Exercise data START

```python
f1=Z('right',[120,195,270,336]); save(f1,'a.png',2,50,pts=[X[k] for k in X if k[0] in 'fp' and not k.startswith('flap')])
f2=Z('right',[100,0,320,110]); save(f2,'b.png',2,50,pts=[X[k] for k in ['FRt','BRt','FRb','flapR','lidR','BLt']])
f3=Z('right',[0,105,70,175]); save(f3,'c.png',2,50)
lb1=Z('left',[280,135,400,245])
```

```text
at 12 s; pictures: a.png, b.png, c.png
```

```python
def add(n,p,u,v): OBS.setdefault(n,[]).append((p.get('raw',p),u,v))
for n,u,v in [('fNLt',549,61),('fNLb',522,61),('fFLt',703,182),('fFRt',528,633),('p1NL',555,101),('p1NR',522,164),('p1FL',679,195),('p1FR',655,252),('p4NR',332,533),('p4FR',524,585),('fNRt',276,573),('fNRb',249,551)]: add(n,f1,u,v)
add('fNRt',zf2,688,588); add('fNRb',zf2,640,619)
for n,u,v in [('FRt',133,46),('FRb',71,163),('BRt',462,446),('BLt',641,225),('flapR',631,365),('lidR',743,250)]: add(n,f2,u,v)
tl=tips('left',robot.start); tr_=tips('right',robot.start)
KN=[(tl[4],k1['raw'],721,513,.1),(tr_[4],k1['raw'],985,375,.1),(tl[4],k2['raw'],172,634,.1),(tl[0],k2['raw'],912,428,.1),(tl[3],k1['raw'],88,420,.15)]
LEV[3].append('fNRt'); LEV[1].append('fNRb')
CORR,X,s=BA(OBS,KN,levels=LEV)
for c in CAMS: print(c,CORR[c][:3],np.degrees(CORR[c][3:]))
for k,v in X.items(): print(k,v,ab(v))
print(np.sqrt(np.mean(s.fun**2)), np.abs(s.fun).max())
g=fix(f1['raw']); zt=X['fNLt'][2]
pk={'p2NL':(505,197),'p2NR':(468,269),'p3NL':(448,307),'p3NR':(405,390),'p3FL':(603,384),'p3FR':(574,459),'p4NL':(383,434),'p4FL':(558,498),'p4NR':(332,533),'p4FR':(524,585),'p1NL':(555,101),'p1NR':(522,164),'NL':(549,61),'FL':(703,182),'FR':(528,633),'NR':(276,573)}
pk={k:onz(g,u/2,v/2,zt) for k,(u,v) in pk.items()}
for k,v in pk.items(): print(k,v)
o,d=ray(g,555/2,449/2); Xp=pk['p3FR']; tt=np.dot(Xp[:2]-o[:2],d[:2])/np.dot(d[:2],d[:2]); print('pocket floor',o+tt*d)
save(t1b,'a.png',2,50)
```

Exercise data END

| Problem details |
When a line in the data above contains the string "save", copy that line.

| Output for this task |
f1=Z('right',[120,195,270,336]); save(f1,'a.png',2,50,pts=[X[k] for k in X if k[0] in 'fp' and not k.startswith('flap')])
f2=Z('right',[100,0,320,110]); save(f2,'b.png',2,50,pts=[X[k] for k in ['FRt','BRt','FRb','flapR','lidR','BLt']])
f3=Z('right',[0,105,70,175]); save(f3,'c.png',2,50)
save(t1b,'a.png',2,50)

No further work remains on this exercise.